The E-Sylum: Volume 17, Number 44, October 26, 2014, Article 15

MORE ON THE JOSEPH WRIGHT 1792 PATTERN

Steve M. Tompkins submitted the following on the 1792 Wright quarter. He included an image of the Smithsonian copper example, taken by Dick Doty. Thanks! -Editor

I covered the 1792 Quarter dollar patterns and the reverse die with the border of stars in my book on the bust quarters (published 2008). Please find below the section copied from that book.

1792 COPPER PATTERN SMITHSONIAN REV2 "Of the known 1792 dated patterns, only one was produced that did not state a denomination and also portrayed an American eagle on the reverse of the coin.

On the obverse was an elegant portrait of a young, slender, bust of a woman representing lady liberty as prescribed in the mint act. The word LIBERTY is above and the 1792 date below. Liberty’s hair was bound up with a thin ribbon and is not free flowing.

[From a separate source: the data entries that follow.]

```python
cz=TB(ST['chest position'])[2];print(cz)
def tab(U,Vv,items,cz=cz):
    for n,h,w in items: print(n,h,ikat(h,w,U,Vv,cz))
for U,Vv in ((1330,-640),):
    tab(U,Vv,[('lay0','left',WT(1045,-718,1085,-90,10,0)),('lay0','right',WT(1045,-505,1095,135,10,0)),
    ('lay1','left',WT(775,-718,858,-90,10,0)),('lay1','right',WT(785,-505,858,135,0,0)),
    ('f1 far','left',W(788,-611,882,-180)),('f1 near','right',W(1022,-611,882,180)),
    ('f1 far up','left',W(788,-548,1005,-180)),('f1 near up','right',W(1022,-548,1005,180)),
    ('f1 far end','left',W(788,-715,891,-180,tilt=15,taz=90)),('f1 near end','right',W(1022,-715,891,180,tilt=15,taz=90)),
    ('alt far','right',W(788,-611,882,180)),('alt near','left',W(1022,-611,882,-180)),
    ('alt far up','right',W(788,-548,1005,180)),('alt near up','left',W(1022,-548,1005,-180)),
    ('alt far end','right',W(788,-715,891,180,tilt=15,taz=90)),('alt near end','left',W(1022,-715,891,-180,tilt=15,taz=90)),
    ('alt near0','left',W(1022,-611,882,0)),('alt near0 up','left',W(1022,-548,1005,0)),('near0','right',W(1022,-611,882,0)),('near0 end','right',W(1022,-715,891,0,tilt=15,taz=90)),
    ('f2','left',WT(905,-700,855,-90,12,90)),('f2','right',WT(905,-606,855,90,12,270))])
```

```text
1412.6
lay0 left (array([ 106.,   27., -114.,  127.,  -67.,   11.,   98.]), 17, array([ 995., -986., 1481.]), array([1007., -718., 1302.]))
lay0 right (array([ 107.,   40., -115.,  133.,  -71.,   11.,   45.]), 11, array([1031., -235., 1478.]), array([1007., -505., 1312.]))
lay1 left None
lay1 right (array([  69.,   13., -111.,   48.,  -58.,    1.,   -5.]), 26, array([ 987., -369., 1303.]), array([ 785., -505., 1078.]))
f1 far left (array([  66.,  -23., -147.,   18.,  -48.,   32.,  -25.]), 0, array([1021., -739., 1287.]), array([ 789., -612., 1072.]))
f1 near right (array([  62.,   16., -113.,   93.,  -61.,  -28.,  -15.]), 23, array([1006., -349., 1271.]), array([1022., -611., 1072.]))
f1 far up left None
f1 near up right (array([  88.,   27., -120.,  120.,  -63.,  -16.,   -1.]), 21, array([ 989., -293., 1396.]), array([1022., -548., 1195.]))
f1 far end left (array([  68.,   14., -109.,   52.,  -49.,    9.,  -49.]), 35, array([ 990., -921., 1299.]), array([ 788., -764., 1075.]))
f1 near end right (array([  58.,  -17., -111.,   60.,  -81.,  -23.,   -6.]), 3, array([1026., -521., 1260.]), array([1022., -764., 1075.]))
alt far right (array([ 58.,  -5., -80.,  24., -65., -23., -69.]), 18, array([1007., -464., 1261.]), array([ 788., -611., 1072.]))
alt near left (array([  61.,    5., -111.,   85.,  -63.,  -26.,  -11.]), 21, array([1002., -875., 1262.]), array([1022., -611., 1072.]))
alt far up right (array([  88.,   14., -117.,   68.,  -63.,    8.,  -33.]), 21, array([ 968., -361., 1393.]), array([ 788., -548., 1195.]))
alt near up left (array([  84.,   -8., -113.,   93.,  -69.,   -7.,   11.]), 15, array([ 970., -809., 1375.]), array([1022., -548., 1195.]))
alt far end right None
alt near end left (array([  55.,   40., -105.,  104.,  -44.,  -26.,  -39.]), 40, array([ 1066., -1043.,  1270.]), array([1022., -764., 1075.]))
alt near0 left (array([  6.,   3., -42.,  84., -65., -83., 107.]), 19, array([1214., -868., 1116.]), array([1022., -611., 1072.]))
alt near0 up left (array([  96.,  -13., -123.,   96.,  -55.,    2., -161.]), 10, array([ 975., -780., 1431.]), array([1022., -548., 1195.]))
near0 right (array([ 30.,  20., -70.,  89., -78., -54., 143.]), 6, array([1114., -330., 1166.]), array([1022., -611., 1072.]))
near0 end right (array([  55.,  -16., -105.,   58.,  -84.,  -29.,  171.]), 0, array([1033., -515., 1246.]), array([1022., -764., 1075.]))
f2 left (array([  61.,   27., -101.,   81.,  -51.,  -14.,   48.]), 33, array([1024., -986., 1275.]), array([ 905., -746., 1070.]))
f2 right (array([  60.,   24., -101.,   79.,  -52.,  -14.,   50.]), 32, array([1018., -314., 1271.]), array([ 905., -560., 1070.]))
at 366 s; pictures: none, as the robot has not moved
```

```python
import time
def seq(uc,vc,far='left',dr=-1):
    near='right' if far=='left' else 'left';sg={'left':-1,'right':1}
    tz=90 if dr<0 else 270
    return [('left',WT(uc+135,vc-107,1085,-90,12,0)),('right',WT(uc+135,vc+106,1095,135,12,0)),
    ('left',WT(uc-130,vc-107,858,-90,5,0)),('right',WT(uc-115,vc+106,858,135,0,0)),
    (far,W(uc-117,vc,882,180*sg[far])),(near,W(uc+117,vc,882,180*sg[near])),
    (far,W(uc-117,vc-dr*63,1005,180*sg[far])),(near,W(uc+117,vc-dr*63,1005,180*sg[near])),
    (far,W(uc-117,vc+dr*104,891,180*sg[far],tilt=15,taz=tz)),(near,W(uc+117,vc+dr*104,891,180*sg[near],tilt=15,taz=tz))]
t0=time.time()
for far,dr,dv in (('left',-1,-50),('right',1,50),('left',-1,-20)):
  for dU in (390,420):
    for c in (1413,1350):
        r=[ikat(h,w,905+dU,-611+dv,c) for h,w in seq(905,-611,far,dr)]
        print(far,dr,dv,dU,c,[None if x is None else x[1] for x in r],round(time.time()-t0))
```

There were no dentils and only a small single star was placed to the right of LIBERTY. On the reverse was an eagle motif (also prescribed by the mint act) with wings open and swept back, perched upon a half globe. (This was perhaps derived from the State Seal of New York first developed in 1778). The legend UNITED STATES OF AMERICA surrounds the central eagle/globe motif. There are 87 small five-pointed stars around the periphery perhaps in lieu of dentils (the significance of the number of stars remains a mystery, as well as the single one found on the obverse).

Some previous scholars have postulated a connection between these stars and the ones found on the famous 1794 “starred” reverse die, only seen on the Sheldon-48 Large Cent die marriage. Some have even gone so far as to suggest that they were both produced at the same time and utilizing the same star punch. Most of these theories were put forth when the 1792 pattern quarter was thought to be a pattern for a Large cent. Large cent researcher and author Pete Smith wrote a detailed study in 1986, comparing these two similar dies and came to the conclusion that the stars were not the same size or shape, and were not from the same star punch. The theory of a connection between these dies is just that, a theory. The only similarity comes from the apparent use of a row of stars in place of dentils. The mint did try another type of border on the 1793 Large cents; the beaded border. This experiment and the one utilizing stars was abandoned after 1794 in favor of dentils."

I agree with Tom DeLorey - a blank die with stars from 1792 does not make much sense, however it is possible that the starred reverse large cent die was one that Wright was working on when he succumbed to the yellow fever in late 1793. As stated by Dave Bowers, Robert Scot could have then completed it to create the finished S-48 reverse die. Just a thought...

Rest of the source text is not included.